FIELD OF THE INVENTION

The present invention relates generally to high-power RF vacuum electron devices. More specifically, it relates to vacuum electron device sources of high-power millimeter waves.

BACKGROUND OF THE INVENTION

High power generation at millimeter wave (mm-wave) frequencies is expensive and the concurrent need for wide bandwidths at these frequencies creates an extremely challenging problem. Currently, the most stringent requirements for mm-wave power and bandwidth can only be practically met by vacuum electronics (VE) technology. At present, vacuum amplifiers with the required performance are prohibitively expensive due to the high precision machining and assembly processes involved. Specifically, the devices are constructed of metal and ceramic parts that require extremely tight tolerances that need to be maintained across proportionally large dimensions of assembled piece parts. Therefore, mm-wave device development and deployment are significantly impacted by limitations in manufacturing techniques and processes, and devices providing state-of-the-art performance are expensive due to complex manufacturing steps with relatively low yields.

Traditional methods of precision assembly such as alignment pins and in-process machining have accuracies limited to the 10-micron range or above. Furthermore, there are other issues associated with these methods. For example, in-process machining is both labor- and time-intensive, and alignment pins add additional constraints to the assembly process, introducing yet more high tolerance features in the course of achieving the desired overall precision.

SUMMARY OF THE INVENTION

In one aspect, the invention provides a high-power vacuum electron device source of 10 mm-0.1 mm wavelength radiation. In preferred embodiments, the device is designed for W-band operation and/or THz band operation.

The device includes an electron gun joined to an RF vacuum electronic circuit. Preferably, the electron gun and the circuit are joined using a quasi-kinematic coupling interface, with convex elements mating with concave recesses, resulting in arcs of contact.

The electron gun has a cathode, a focus electrode, and a grid, which are preferably all mutually aligned with kinematic couplings using ceramic silicon nitride spheres that mate to V-shaped grooves.

The RF vacuum electronic circuit has metal circuit plates that mate with each other and are shaped to provide a beam tunnel and RF circuit envelopes. The circuit plates are preferably composed of a strengthened copper alloy, more preferably pure, oxygen-free copper. The circuit also has precision alignment pins made of a nickel super alloy. Preferably, the nickel super alloy has elastic properties at high temperature. The metal circuit plates are mutually aligned using elastic averaging implemented by positioning the precision alignment pins in precision alignment holes in the metal circuit plates.
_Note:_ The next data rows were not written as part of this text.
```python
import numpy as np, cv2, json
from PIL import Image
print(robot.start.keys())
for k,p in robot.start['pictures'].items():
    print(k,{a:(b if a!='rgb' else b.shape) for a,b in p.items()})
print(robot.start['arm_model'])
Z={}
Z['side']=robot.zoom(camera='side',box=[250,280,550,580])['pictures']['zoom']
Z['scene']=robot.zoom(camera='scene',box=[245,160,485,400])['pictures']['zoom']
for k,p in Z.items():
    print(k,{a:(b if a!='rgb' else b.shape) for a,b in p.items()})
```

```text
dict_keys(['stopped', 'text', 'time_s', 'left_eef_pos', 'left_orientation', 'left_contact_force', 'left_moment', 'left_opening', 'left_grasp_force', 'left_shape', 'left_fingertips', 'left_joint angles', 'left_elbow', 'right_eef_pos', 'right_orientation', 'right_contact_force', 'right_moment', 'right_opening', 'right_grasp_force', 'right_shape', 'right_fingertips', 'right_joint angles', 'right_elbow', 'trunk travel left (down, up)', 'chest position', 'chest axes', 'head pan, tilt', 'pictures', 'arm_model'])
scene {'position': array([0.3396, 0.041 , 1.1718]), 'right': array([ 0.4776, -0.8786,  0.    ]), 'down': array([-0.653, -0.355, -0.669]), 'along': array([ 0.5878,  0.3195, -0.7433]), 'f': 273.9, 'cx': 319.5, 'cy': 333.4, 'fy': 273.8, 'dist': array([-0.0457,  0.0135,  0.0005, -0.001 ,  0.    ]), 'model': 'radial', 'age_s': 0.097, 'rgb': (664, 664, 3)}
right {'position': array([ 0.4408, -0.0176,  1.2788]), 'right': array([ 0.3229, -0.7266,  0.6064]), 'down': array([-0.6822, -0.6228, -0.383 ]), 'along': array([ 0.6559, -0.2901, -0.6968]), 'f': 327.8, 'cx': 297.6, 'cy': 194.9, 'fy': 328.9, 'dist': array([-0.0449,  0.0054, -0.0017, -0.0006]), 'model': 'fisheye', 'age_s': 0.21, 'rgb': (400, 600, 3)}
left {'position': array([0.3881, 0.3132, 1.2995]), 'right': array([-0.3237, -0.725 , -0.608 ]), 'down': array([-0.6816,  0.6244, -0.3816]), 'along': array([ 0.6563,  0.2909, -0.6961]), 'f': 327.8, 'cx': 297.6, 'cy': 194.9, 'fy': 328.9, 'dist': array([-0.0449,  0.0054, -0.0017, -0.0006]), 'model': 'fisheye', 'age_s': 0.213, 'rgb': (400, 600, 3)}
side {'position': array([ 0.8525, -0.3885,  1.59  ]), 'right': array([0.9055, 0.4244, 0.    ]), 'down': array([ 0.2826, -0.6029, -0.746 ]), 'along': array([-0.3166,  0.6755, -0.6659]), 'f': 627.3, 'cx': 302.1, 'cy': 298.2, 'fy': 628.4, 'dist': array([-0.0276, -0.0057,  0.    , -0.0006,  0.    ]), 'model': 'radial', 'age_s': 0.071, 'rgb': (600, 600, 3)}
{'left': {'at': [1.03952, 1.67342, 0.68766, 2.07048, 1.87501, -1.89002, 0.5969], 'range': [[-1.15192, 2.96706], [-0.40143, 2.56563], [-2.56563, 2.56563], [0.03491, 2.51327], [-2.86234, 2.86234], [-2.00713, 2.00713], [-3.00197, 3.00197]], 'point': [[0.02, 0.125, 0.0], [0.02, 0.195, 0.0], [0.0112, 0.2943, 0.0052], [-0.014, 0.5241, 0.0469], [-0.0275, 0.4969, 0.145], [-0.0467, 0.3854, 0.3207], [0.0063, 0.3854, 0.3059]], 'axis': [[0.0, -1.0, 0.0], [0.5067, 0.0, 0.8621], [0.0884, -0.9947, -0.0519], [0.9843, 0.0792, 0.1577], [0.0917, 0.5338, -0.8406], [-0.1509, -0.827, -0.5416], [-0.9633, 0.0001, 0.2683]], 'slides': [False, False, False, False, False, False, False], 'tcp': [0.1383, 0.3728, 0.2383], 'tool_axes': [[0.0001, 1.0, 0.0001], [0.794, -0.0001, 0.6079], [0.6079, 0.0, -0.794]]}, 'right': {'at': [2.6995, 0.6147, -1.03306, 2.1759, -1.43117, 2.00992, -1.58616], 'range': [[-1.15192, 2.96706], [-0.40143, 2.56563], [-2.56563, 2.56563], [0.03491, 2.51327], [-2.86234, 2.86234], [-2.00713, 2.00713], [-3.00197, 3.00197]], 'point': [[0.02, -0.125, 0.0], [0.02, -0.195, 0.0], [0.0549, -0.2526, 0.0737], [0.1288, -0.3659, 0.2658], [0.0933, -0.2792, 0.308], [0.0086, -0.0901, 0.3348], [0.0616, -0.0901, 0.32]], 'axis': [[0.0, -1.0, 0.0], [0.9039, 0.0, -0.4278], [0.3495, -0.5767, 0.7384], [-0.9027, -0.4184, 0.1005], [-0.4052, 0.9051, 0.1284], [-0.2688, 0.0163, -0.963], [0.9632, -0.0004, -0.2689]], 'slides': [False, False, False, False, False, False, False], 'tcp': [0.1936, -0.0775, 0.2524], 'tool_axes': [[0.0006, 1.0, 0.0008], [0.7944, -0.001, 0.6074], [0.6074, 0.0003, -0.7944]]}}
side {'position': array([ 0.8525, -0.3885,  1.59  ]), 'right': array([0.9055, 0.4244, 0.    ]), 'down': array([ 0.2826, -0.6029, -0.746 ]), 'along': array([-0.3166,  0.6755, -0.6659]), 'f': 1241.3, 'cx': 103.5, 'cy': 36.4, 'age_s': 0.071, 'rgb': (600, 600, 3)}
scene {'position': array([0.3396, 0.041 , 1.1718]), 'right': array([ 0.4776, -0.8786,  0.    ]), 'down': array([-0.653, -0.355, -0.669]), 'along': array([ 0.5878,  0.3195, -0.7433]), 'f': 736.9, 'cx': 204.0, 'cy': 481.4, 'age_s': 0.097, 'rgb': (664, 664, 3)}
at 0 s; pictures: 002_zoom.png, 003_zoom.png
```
The precision alignment pins of the RF vacuum electronic circuit may have a spoke configuration, a C-shape, a triangular shape, a square shape, a rectangular shape, an elliptical shape, or a helical shape. Preferably, the precision alignment pins of the RF vacuum electronic circuit provide an alignment precision of the metal circuit plates within 10 microns, or more preferably within 1 micron.

The RF vacuum electronic circuit is preferably an RF waveguide amplifier circuit, for example, a folded, serpentine or hybrid waveguide amplifier RF circuit. The RF vacuum electronic circuit may be an RF oscillator circuit.

The RF vacuum electronic circuit may include a single circuit forming a single beam tunnel or multiple stacked circuits forming an array of electron beam tunnels.

The device may further include a waveguide connecting the RF vacuum electronic circuit to another RF vacuum electronic circuit to provide a cascading circuit configuration.

The device may further include a coupler connecting the RF vacuum electronic circuit to another RF vacuum electronic circuit to provide a parallel circuit configuration.

High precision alignment techniques provide sub-micron alignment accuracies and eliminate the labor- and time-intensive traditional assembly processes using in-process machining and manual alignment of components by skilled assembly personnel.

BRIEF DESCRIPTION OF THE DRAWINGS

FIG. 1 is a schematic illustration of a device that is a source of mm-wave radiation, according to embodiments of the present invention.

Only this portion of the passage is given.